屋里人静静地,听着邓兆恒字字清晰的声音,“错在不该瞒着我与夫人啊!赵宏,你是个堂堂正正的男子汉,不敢跟我说可以与夫人说啊,说你看上雪儿了,央夫人为你做媒,这是多好的事啊。可你俩这么一弄,变成了让人家戳咱们脊梁骨的事。”
邓兆恒其实已经很生气,这两个男女太大胆了,但事已至此,只能往好事上扭转。
苦笑了一声道:“搞得我与夫人好像那棒打鸳鸯的焦母一般,编成传奇就要骂我与夫人千百年啊。
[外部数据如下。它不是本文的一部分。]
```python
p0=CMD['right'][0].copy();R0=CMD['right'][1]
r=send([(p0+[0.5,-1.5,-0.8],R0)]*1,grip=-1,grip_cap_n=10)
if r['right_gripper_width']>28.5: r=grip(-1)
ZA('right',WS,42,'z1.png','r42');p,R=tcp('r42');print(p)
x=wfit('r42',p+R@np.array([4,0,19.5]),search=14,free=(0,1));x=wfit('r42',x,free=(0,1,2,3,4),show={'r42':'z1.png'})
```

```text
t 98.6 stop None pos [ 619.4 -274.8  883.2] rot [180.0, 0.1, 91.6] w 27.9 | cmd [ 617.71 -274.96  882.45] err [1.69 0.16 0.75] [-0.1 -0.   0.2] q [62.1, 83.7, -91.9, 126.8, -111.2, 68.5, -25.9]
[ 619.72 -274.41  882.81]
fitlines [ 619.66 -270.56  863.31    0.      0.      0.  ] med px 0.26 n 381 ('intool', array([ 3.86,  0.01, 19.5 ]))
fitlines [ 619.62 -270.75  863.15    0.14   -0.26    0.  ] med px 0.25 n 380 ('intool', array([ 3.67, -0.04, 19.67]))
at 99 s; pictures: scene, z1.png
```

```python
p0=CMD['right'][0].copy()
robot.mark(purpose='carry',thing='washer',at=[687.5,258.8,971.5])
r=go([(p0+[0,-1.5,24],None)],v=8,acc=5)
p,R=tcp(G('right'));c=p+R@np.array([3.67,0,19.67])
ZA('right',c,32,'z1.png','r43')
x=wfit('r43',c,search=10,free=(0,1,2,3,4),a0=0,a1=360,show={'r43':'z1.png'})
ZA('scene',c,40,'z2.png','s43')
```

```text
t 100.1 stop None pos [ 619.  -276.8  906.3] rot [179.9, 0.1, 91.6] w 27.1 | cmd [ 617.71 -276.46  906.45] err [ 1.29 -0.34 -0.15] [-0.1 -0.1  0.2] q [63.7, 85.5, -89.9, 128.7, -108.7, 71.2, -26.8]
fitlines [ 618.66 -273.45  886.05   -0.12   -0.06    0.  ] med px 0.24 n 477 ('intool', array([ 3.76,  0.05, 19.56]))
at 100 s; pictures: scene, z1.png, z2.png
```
”
一番话说得跪着的二人痛哭流涕,夫人的心也放了下来。
当天夜里,夫人依在邓兆恒的怀里,说:“我开始怕老爷生气,才没敢告诉你;吃饭时又怕你责罚他们过于严厉。”
邓兆恒拍拍夫人的肩说:“夫人,你也太疏忽了,都一年了,你居然没看出来。”
夫人:“那雪儿吓得没说清楚。是他俩相互有意有一年了,暗中苟且也就五、六回。”
夫人叹了口气道:“说起来,妾与老爷结发七、八年,不曾有一儿半女,深感愧疚。来到平阳,本来想让她给老爷作了通房丫头,待你任满,好歹要抱着儿女回京城,谁知她先把持不住了,命不由人啊。”
又道:“也是我顾虑不周,咱俩同床共枕,她日夜就在外屋,男女之事通得比小兰早些。出了这事后,我便让雪儿、小兰晚上都在外屋睡,不准离开,我怕她忍不住再去干那事。”
邓知府:“你我都是过来人,只怕眼前被你吓住,过不了多久便忍耐不住,你早些给他俩操办了吧。”
夫人:“还有小兰,那天我一并审出来的,也对王德有意,只是两下里还没勾搭上。”